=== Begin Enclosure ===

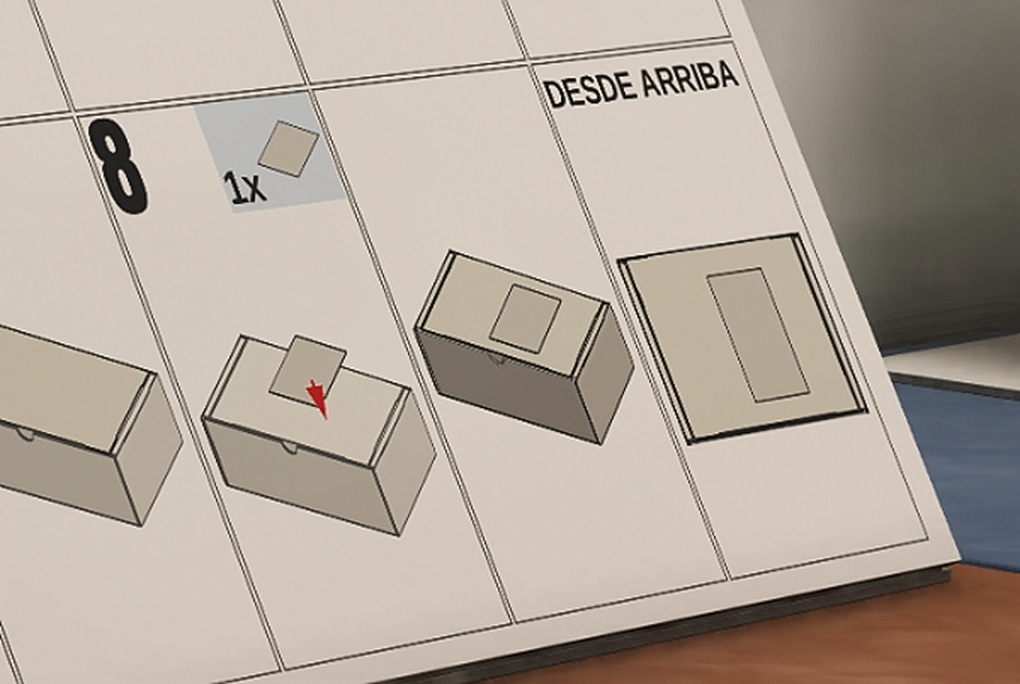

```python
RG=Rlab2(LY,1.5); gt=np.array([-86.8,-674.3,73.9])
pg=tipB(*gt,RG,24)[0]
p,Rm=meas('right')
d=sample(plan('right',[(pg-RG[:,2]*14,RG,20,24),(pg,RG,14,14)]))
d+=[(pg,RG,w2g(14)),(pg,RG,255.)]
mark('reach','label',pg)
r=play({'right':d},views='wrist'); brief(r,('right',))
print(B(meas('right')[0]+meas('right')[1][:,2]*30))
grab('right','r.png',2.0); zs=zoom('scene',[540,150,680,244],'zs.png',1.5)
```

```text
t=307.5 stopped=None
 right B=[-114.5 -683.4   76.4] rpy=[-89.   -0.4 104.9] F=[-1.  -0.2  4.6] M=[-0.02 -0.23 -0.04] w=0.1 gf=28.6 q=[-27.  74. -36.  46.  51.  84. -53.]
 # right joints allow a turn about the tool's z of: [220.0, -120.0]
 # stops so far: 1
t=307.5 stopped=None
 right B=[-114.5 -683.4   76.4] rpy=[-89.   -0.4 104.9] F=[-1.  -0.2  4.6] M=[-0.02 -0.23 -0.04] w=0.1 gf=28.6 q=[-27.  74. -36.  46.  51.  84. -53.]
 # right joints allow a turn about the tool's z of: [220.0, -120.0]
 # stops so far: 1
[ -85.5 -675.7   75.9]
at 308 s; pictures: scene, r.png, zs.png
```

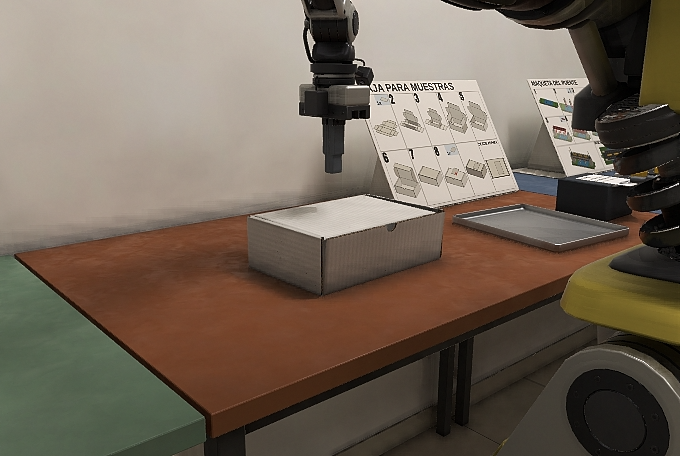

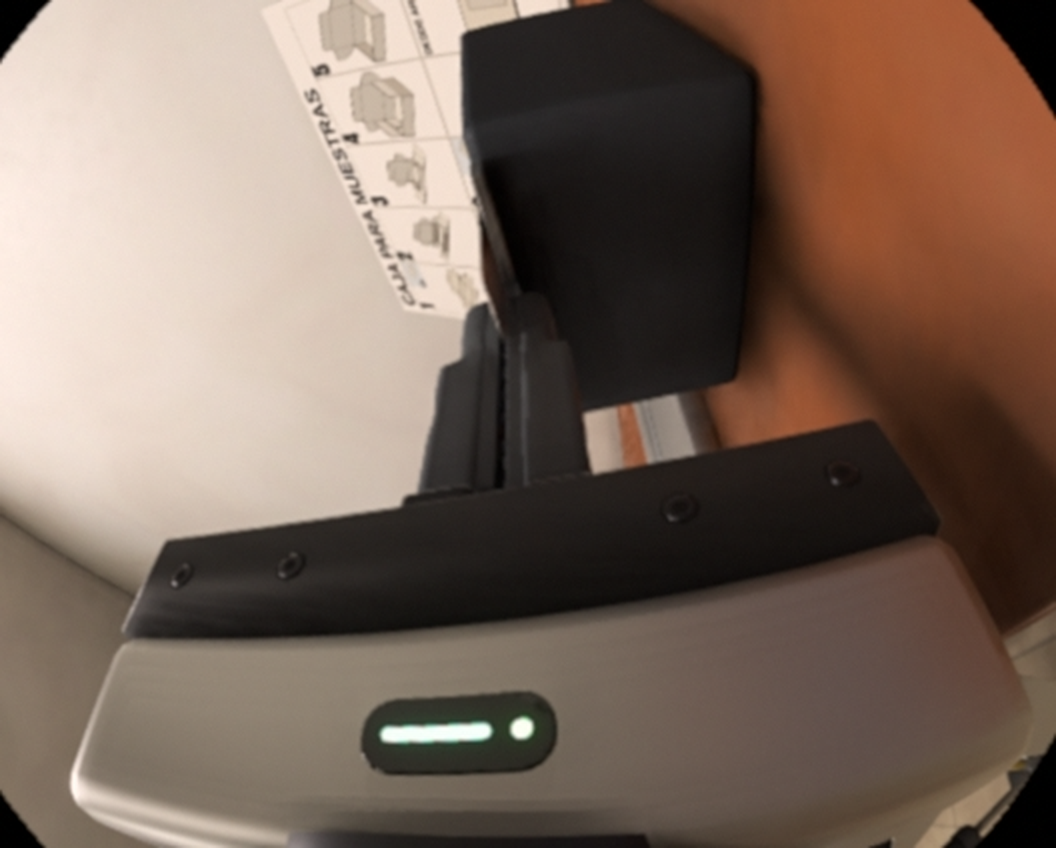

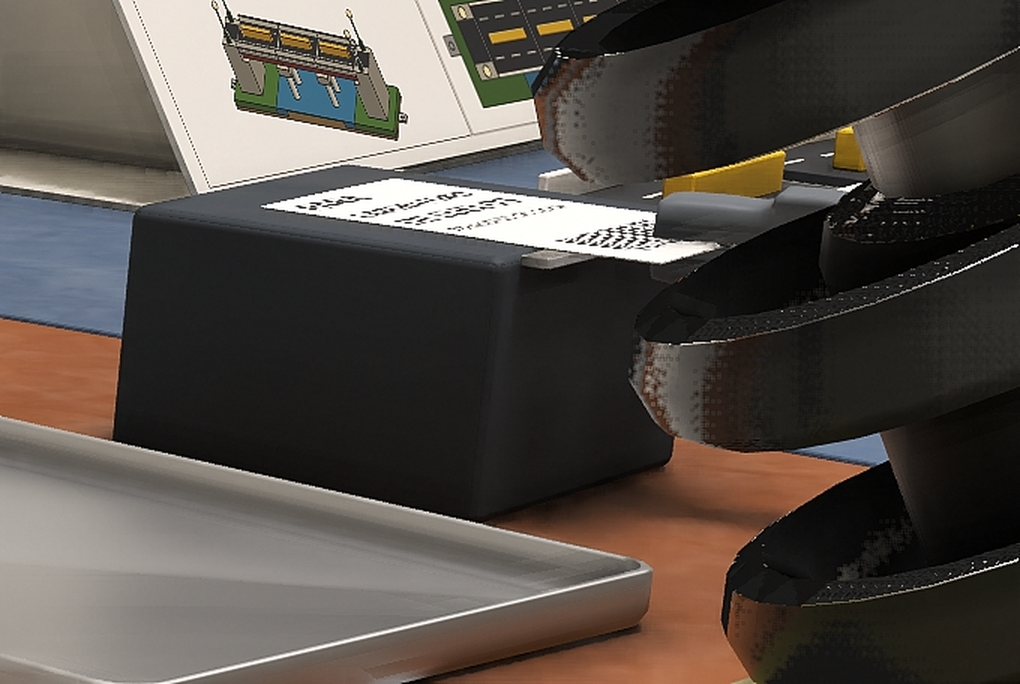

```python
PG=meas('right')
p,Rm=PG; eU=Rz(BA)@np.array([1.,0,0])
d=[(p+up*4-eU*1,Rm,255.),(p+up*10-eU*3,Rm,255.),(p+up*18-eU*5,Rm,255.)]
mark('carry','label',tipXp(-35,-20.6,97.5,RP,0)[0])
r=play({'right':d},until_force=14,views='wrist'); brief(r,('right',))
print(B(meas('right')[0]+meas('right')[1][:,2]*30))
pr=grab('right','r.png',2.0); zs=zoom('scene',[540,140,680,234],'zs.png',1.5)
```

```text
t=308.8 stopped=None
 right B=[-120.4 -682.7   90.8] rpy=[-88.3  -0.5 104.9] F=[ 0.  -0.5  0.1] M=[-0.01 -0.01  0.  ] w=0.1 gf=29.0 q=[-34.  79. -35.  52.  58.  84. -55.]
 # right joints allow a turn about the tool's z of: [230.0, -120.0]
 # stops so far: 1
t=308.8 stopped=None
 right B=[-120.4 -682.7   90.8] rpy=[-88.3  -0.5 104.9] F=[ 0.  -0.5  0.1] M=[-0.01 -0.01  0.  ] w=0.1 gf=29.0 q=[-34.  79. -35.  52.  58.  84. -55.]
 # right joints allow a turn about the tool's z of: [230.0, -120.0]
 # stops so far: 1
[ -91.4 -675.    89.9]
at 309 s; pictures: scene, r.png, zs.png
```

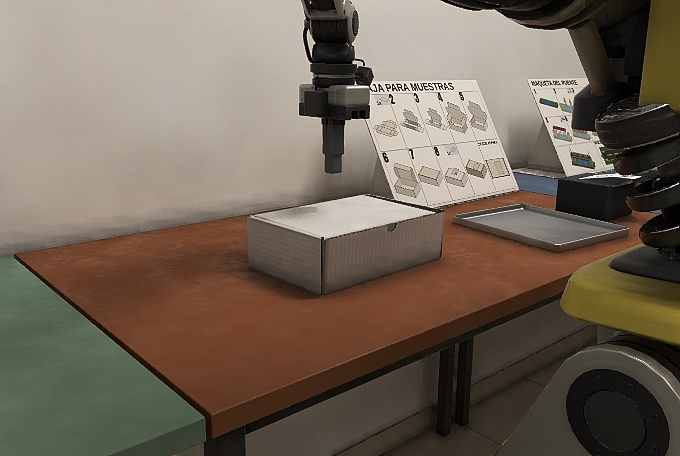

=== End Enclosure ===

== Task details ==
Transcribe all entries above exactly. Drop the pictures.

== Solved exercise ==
```python
RG=Rlab2(LY,1.5); gt=np.array([-86.8,-674.3,73.9])
pg=tipB(*gt,RG,24)[0]
p,Rm=meas('right')
d=sample(plan('right',[(pg-RG[:,2]*14,RG,20,24),(pg,RG,14,14)]))
d+=[(pg,RG,w2g(14)),(pg,RG,255.)]
mark('reach','label',pg)
r=play({'right':d},views='wrist'); brief(r,('right',))
print(B(meas('right')[0]+meas('right')[1][:,2]*30))
grab('right','r.png',2.0); zs=zoom('scene',[540,150,680,244],'zs.png',1.5)
```

```text
t=307.5 stopped=None
 right B=[-114.5 -683.4   76.4] rpy=[-89.   -0.4 104.9] F=[-1.  -0.2  4.6] M=[-0.02 -0.23 -0.04] w=0.1 gf=28.6 q=[-27.  74. -36.  46.  51.  84. -53.]
 # right joints allow a turn about the tool's z of: [220.0, -120.0]
 # stops so far: 1
t=307.5 stopped=None
 right B=[-114.5 -683.4   76.4] rpy=[-89.   -0.4 104.9] F=[-1.  -0.2  4.6] M=[-0.02 -0.23 -0.04] w=0.1 gf=28.6 q=[-27.  74. -36.  46.  51.  84. -53.]
 # right joints allow a turn about the tool's z of: [220.0, -120.0]
 # stops so far: 1
[ -85.5 -675.7   75.9]
at 308 s; pictures: scene, r.png, zs.png
```




```python
PG=meas('right')
p,Rm=PG; eU=Rz(BA)@np.array([1.,0,0])
d=[(p+up*4-eU*1,Rm,255.),(p+up*10-eU*3,Rm,255.),(p+up*18-eU*5,Rm,255.)]
mark('carry','label',tipXp(-35,-20.6,97.5,RP,0)[0])
r=play({'right':d},until_force=14,views='wrist'); brief(r,('right',))
print(B(meas('right')[0]+meas('right')[1][:,2]*30))
pr=grab('right','r.png',2.0); zs=zoom('scene',[540,140,680,234],'zs.png',1.5)
```

```text
t=308.8 stopped=None
 right B=[-120.4 -682.7   90.8] rpy=[-88.3  -0.5 104.9] F=[ 0.  -0.5  0.1] M=[-0.01 -0.01  0.  ] w=0.1 gf=29.0 q=[-34.  79. -35.  52.  58.  84. -55.]
 # right joints allow a turn about the tool's z of: [230.0, -120.0]
 # stops so far: 1
t=308.8 stopped=None
 right B=[-120.4 -682.7   90.8] rpy=[-88.3  -0.5 104.9] F=[ 0.  -0.5  0.1] M=[-0.01 -0.01  0.  ] w=0.1 gf=29.0 q=[-34.  79. -35.  52.  58.  84. -55.]
 # right joints allow a turn about the tool's z of: [230.0, -120.0]
 # stops so far: 1
[ -91.4 -675.    89.9]
at 309 s; pictures: scene, r.png, zs.png
```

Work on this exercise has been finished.